Ritornato nel suo studio, il prof. Barbet decise
di stendere un vero e proprio rapporto scritto dal punto di vista medico, della
Passione di Nostro Signore Gesù Cristo.
«Si tratta –spiega il prof. Barbet– di un argomento il cui pensiero non mi ha mai
abbandonato da più di venti anni, giungendo talvolta sino ad ossessionarmi.

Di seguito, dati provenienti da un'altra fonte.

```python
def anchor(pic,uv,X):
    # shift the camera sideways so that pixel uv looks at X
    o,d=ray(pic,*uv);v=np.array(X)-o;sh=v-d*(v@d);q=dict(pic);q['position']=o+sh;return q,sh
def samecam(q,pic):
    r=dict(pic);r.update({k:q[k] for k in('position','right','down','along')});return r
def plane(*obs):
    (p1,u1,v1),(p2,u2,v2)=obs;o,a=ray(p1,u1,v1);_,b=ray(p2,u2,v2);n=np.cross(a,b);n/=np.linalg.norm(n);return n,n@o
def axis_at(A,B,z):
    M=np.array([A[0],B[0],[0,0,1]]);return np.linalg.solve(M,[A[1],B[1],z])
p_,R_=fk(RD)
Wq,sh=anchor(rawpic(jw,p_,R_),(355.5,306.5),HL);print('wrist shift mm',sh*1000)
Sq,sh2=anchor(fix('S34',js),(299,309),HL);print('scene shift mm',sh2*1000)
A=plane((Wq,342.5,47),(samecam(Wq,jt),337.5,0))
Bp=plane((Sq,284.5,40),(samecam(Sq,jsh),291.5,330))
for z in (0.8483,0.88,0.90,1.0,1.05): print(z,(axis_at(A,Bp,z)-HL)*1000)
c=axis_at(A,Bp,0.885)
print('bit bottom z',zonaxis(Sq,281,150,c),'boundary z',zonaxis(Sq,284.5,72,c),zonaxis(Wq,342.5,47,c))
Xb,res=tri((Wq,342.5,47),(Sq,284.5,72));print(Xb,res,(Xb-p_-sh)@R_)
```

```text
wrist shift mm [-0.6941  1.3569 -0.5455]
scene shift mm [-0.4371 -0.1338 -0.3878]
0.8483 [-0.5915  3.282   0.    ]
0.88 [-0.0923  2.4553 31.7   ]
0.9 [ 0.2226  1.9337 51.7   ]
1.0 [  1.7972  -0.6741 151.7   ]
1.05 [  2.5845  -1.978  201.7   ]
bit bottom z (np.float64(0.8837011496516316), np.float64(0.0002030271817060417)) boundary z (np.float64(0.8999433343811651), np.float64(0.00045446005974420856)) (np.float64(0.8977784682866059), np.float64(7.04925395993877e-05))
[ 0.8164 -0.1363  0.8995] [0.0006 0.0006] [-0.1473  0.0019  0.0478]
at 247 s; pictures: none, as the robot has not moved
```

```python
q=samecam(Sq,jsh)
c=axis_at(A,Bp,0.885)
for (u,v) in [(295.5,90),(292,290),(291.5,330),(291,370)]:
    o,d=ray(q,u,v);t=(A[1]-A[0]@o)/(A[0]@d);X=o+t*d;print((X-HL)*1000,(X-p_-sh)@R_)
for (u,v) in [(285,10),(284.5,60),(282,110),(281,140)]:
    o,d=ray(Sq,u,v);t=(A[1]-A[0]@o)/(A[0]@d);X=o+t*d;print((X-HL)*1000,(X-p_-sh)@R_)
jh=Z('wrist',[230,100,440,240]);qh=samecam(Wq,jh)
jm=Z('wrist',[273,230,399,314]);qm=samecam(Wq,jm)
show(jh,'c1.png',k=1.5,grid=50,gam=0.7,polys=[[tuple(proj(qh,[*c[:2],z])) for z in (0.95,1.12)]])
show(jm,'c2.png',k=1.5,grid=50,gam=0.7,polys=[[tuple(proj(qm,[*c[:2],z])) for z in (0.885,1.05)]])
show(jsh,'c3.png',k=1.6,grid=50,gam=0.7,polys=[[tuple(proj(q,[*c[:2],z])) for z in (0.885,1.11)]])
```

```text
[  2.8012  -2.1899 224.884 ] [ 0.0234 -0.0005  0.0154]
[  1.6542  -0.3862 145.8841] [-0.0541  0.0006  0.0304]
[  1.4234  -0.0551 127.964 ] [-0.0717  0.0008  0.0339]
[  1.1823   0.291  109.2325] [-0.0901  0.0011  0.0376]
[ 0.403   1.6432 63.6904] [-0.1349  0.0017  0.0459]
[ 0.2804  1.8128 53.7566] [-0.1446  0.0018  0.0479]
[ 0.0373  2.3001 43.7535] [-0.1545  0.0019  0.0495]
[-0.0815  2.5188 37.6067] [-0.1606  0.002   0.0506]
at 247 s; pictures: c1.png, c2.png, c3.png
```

Esiste forse al mondo oggetto di meditazione più importante per l’uomo di
queste sofferenze, in cui si concretizzano due Verità misteriose, le sole che
veramente importino all’uomo, l’Incarnazione e la Redenzione? È necessario e
sufficiente, evidentemente che egli vi aderisca con tutta l’anima sua e ne
tragga lealmente la sua norma di vita. Ma in questo evento unico, che è il
punto culminante della storia umana, il più piccolo particolare acquista, a
mio giudizio, un valore infinito e non dev’essere trascurato anche quando la
concisione degli Evangelisti ci riduce a costruire su basi scientifiche, e non
più scritturali ed ispirate, ipotesi più o meno solide».
I teologi
possono descrivere le sofferenze morali che accompagnano la Passione del
Salvatore, dall’agonia del Getsemani, dove Egli rimase a pregare, oppresso
sotto il peso dei peccati del mondo, sino all’abbandono del Padre che sulla
Croce gli strappava quello straziante gemito: «Eloi, Eloi, lamma sabactani!» ma qualora quei teologi ed
esegeti volessero spingersi alla narrazione delle sofferenze fisiche di Gesù,
si dovrebbero fermare davanti alla evidente difficoltà di poter spiegare –con
le parole– di ciò che è avvenuto per renderci partecipi.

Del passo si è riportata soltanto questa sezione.